Tank minimum maintenance, practical and inexpensive

My thoughts were pretty similar to yours... I wanted easy maintenance, so my tank is in the bathroom a few feet away from the toilet and bath tub. (I know, kind of lazy, but I'm also doing a fish bathroom so it works.) I originally thought a 5g would be perfect for a Betta, but then heard so many people say that a 5g would be more work than a 10g, and I didn't believe my counter could handle the extra weight.

DH and I both agreed the Eclipse 12 was just about the right size, and now that it's up, I agree. I'll get a beautiful center piece fish, a beautiful school of fish, some bottom critters.

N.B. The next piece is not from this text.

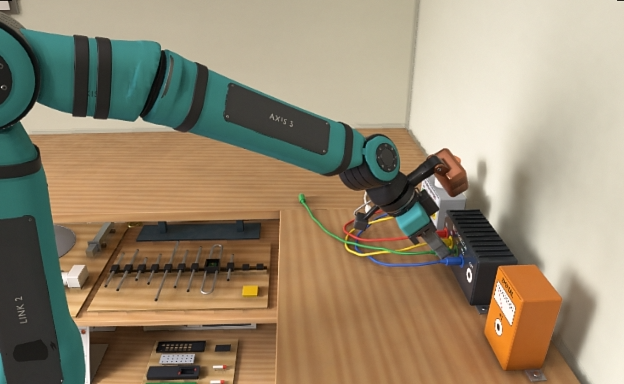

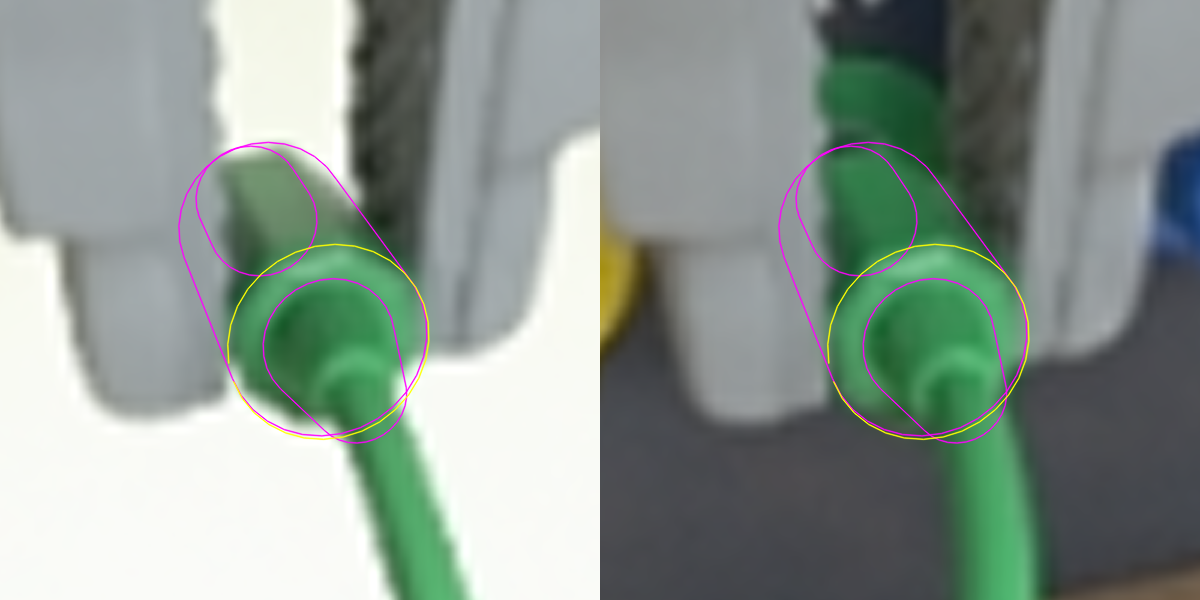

I got dried/dyed plants that are real so they look/feel real, but require no maintenance. I will be adding a few small real, low maintenance ones to balance things out.

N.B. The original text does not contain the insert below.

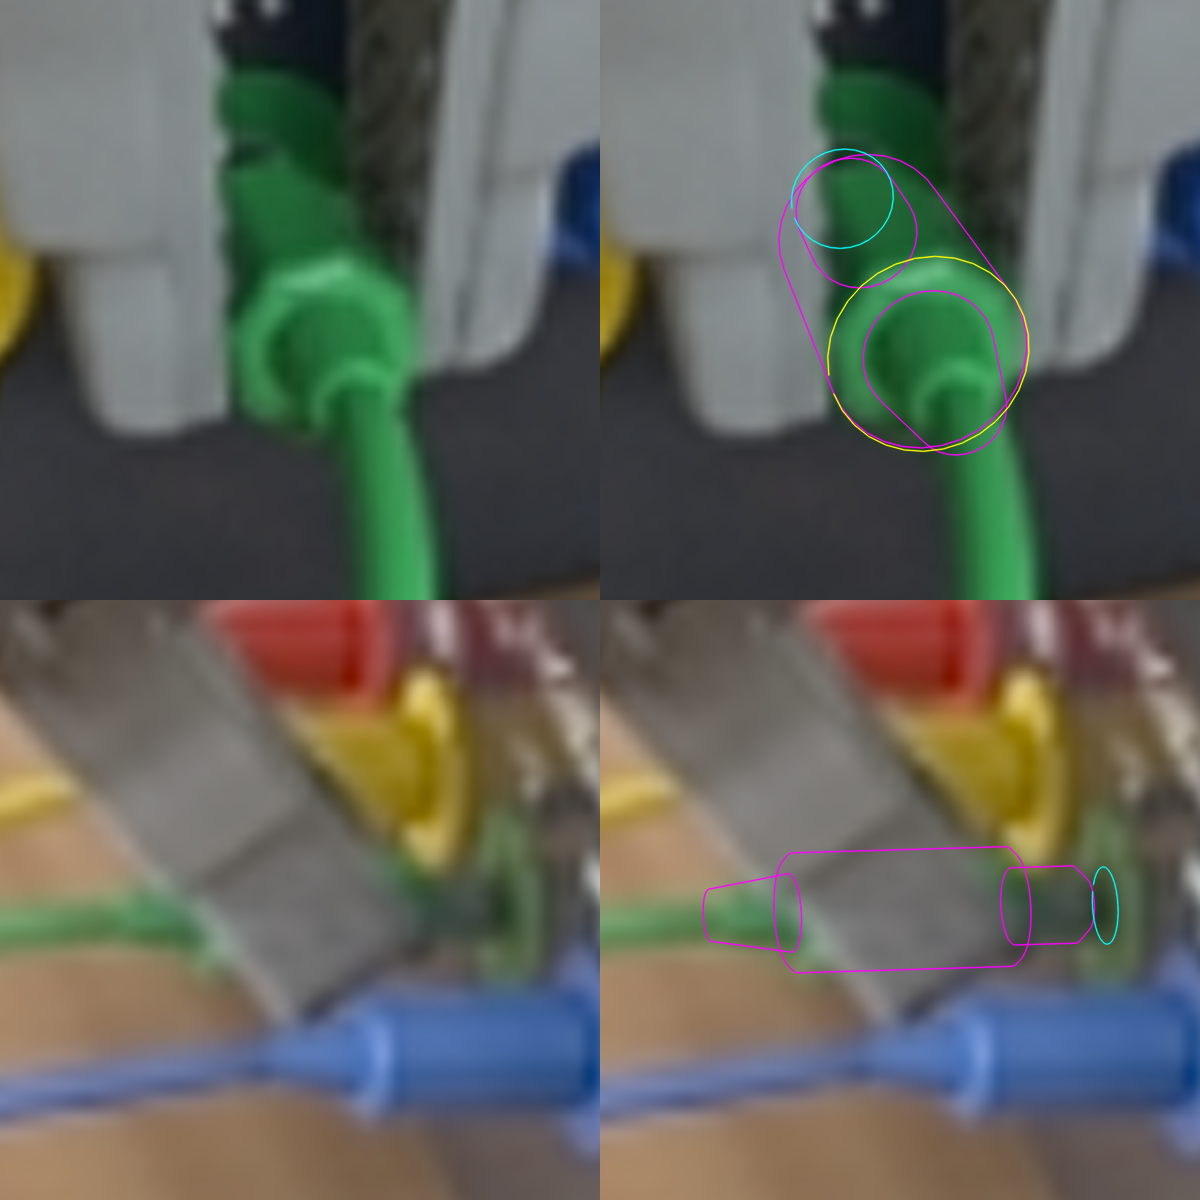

I have a Seachem Ammonia Alert next to my thermometer, and plan to get a pH monitor as well, so I can eyeball these critical things.

The tank is only a month old (has been redone several times) and is currently cycling, so I don't have a maintenance plan yet. But it'll be pretty often, since it's so conveniently located.

I also do not have sand... I'd had it previously and it was a challenge to clean.
 
If you really want to make your maintenence easy, add an auto water change system (what rallysman has on his tank), with a "syphon reciever" added to the drain from the tank. That's what I think I might do with my FW tanks, maintence should take less than 10-20 minutes a month for a lot of tanks.
 
Get a large tank with good filtration and one fish. The more fish you add the quicker the tank will get dirty. 10 gallon with 1 betta is the rule I use. I have two 55's with very few fish. The fish are happy and the tank stays clean.
 
garbon2535 said:
Get a large tank with good filtration and one fish. The more fish you add the quicker the tank will get dirty. 10 gallon with 1 betta is the rule I use. I have two 55's with very few fish. The fish are happy and the tank stays clean.

He could also use that rule on small schooling fish, with very little bioload (tetras/danios perhaps?), still get the benefit of individual fish, but enough of a school that it would look nice.